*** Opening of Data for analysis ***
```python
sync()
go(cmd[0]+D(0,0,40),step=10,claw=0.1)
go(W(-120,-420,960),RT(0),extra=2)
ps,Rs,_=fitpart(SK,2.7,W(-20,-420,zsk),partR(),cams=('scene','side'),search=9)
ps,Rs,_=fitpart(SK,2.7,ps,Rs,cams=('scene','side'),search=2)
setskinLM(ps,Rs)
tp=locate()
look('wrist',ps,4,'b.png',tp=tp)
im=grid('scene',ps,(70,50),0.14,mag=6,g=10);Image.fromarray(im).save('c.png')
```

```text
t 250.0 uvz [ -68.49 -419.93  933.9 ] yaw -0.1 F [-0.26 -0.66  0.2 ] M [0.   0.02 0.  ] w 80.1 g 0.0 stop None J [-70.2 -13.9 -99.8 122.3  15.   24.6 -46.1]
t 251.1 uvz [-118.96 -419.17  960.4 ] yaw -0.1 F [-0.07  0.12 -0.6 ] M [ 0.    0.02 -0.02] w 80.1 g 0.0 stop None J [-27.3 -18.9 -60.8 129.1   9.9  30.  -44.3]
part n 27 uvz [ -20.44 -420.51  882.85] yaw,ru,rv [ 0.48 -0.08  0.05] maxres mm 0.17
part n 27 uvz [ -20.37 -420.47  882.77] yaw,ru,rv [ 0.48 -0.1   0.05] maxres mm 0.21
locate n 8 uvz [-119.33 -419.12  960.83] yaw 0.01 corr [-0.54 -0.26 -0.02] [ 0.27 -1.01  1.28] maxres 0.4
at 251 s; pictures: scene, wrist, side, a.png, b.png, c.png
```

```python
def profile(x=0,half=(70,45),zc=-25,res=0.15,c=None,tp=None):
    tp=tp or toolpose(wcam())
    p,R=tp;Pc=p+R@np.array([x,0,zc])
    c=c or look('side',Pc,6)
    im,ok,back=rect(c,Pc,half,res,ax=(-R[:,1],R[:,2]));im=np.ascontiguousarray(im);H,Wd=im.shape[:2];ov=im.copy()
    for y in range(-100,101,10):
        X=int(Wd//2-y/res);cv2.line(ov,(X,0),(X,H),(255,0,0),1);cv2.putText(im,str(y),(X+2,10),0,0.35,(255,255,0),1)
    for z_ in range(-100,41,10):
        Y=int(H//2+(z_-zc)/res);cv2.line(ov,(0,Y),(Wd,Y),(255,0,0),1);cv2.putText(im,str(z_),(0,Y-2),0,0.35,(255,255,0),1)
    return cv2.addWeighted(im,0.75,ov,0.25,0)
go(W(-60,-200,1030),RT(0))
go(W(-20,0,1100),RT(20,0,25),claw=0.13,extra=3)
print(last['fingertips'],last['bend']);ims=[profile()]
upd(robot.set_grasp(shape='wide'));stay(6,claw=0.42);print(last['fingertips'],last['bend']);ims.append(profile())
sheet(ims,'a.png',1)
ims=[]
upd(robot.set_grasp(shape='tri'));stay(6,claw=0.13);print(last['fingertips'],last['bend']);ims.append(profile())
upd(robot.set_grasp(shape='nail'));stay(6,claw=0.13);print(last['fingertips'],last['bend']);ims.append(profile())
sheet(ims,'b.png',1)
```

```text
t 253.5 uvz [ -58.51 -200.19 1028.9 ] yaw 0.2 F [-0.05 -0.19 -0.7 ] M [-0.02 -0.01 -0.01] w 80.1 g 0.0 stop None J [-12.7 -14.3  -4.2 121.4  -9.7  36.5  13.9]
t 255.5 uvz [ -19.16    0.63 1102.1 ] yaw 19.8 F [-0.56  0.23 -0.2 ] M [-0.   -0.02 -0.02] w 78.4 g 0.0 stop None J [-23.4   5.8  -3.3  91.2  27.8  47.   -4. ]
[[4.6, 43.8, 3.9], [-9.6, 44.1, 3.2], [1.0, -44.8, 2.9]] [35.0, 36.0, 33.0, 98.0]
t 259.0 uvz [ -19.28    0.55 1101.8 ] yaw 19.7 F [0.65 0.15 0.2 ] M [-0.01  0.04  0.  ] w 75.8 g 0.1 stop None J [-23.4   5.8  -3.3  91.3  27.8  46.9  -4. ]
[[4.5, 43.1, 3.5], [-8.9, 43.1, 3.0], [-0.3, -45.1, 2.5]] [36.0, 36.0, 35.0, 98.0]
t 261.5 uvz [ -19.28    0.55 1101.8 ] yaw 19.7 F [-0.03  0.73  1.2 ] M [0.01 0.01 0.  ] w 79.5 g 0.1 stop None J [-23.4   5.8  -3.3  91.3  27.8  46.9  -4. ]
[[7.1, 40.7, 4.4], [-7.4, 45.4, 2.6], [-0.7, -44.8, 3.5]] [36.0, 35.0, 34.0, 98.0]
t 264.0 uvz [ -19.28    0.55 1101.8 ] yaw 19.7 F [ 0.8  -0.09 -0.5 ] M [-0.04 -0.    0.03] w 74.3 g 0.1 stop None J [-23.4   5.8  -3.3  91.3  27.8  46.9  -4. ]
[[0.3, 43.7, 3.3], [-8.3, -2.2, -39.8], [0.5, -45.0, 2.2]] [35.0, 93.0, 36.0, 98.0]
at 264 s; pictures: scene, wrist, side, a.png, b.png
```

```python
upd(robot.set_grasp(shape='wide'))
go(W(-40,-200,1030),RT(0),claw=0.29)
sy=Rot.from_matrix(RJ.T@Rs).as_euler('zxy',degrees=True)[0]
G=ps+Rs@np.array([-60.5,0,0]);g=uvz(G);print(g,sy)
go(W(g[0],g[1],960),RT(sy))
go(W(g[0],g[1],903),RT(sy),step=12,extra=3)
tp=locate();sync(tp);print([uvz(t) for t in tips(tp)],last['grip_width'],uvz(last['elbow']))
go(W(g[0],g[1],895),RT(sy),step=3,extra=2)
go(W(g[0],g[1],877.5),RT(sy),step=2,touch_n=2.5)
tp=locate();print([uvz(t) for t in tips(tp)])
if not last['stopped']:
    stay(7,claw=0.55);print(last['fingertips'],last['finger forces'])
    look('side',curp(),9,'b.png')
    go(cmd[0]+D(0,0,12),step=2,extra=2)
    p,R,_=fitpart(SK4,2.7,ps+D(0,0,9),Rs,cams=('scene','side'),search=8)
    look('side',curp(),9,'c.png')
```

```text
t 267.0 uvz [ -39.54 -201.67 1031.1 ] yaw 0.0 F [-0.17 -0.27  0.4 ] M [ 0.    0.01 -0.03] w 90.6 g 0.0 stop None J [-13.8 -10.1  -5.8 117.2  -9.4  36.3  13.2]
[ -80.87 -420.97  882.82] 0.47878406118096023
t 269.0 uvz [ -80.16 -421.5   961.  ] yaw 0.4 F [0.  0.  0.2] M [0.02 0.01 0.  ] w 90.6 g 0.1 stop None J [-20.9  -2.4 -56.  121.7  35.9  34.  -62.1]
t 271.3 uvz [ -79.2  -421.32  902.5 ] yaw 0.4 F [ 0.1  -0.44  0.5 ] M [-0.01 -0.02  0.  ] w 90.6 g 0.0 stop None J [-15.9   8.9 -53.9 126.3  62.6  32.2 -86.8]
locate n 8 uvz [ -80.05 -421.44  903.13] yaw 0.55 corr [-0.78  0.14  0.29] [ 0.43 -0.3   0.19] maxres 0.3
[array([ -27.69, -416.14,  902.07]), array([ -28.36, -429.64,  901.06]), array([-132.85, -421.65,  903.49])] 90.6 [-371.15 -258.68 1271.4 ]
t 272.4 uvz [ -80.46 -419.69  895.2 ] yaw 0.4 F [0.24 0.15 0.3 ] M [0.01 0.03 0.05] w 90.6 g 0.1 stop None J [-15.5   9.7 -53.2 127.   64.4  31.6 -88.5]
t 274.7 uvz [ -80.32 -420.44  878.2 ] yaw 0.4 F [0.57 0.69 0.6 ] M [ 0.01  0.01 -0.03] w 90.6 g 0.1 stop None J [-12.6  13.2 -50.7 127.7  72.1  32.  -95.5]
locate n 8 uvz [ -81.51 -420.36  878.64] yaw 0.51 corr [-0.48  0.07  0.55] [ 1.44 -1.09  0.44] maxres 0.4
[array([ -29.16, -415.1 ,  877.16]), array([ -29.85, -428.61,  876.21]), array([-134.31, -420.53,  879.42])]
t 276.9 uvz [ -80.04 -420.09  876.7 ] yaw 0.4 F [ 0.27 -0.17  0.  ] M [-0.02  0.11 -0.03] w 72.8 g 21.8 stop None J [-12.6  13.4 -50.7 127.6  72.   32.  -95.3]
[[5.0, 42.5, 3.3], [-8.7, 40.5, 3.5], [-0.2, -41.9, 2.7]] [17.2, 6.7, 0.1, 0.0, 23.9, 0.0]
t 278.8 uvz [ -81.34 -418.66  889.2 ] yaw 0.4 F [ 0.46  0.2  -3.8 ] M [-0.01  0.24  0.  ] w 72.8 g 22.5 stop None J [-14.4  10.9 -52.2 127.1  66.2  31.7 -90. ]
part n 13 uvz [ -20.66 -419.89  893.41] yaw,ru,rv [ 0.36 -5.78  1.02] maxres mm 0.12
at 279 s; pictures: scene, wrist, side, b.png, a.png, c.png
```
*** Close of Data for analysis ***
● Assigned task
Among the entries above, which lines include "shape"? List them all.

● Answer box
    im,ok,back=rect(c,Pc,half,res,ax=(-R[:,1],R[:,2]));im=np.ascontiguousarray(im);H,Wd=im.shape[:2];ov=im.copy()
upd(robot.set_grasp(shape='wide'));stay(6,claw=0.42);print(last['fingertips'],last['bend']);ims.append(profile())
upd(robot.set_grasp(shape='tri'));stay(6,claw=0.13);print(last['fingertips'],last['bend']);ims.append(profile())
upd(robot.set_grasp(shape='nail'));stay(6,claw=0.13);print(last['fingertips'],last['bend']);ims.append(profile())
upd(robot.set_grasp(shape='wide'))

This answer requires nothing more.